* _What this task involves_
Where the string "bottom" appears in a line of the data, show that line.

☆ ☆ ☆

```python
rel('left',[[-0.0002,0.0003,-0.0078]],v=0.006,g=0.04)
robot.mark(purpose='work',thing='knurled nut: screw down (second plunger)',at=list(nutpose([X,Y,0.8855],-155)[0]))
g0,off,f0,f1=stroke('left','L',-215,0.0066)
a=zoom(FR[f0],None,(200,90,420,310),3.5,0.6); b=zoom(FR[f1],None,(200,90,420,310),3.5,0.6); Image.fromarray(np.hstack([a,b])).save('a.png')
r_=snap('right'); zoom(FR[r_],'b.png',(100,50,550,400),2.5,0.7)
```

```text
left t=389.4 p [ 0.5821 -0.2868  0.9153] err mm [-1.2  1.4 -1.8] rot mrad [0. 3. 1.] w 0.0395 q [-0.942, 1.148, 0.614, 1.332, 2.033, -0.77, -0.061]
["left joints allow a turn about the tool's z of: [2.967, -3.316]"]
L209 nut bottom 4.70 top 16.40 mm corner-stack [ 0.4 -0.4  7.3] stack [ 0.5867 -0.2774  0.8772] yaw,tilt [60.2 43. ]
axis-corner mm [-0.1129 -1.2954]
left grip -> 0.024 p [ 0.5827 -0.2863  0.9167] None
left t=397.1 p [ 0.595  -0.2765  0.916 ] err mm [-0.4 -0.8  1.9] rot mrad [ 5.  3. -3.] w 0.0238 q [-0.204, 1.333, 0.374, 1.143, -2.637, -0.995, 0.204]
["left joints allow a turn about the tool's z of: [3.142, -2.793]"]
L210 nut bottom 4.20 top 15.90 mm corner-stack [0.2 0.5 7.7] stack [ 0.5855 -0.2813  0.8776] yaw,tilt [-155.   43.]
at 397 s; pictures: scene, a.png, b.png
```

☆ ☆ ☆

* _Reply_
L209 nut bottom 4.70 top 16.40 mm corner-stack [ 0.4 -0.4  7.3] stack [ 0.5867 -0.2774  0.8772] yaw,tilt [60.2 43. ]
L210 nut bottom 4.20 top 15.90 mm corner-stack [0.2 0.5 7.7] stack [ 0.5855 -0.2813  0.8776] yaw,tilt [-155.   43.]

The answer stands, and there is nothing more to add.